The Holloway Storm Relief used to rejoin the Northern High Level Interceptor here until the line was truncated 20m before it arrived. The Holloway was extended from here in 1894 and now flow goes down to the pipe on the right into the extension, which runs parallel to and deeper than the nearby Interceptor. Unlike the rest of the Holloway which is mostly more than 15m deep and tunnelled, the drains here are relatively shallow and likely dug cut and cover. I should think digging so close beneath the Northern High-level for several hundred meters gave some cause for concern for all involved.
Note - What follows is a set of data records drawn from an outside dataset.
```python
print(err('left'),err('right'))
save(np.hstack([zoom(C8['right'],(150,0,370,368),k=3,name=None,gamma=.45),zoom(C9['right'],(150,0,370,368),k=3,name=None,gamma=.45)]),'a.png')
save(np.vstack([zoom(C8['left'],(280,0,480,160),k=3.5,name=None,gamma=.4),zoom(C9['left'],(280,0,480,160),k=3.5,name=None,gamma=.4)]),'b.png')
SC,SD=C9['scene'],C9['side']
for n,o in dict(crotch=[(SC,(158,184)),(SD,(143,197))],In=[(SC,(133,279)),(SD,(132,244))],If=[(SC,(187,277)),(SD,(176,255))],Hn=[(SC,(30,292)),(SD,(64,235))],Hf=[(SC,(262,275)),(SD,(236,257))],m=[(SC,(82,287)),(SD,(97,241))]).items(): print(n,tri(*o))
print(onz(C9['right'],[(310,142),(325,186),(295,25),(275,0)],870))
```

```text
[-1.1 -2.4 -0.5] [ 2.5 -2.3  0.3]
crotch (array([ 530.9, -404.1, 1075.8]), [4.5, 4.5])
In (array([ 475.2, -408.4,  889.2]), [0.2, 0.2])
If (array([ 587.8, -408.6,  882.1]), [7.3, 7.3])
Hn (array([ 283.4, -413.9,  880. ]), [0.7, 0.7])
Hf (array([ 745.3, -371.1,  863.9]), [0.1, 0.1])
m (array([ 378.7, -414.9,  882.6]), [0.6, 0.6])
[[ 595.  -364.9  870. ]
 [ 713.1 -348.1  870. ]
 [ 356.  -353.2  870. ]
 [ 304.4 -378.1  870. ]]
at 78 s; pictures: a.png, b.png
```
I’d been to this section four times in fairly quick succession and always wondered how the Holloway eventually met the High Level but couldn’t see properly for the damn dam boards in the way. With a bit of climbing up the lowest two I managed to lift off the upper two, somehow and took this pic. Whilst TheVicar said a prayer I climbed back and somehow struggled (a lot more) to put them back in their place so we could begin our days draining. On a nerdy note, the Interceptor is about 50ft above the Storm Relief only 2 miles away as the crow flies. The interceptor doesn’t follow the same, straight course as the storm relief and is perhaps twice as long (so 4 miles). I checked and “it’s fall is rapid, ranging at the upper end from 1 in 71 to 1 in 376 and from 4 to 5 feet per mile (1 in 1000) at the lower end.” Yeah I’d say 50ft over 4 miles is rapid for an interceptor that size – and that’s only if the Holloway is completely flat for two miles (which it probably nearly is). Presumably the penstock reduced flows to a sensible amount so the Holloway could be connected to the interceptor.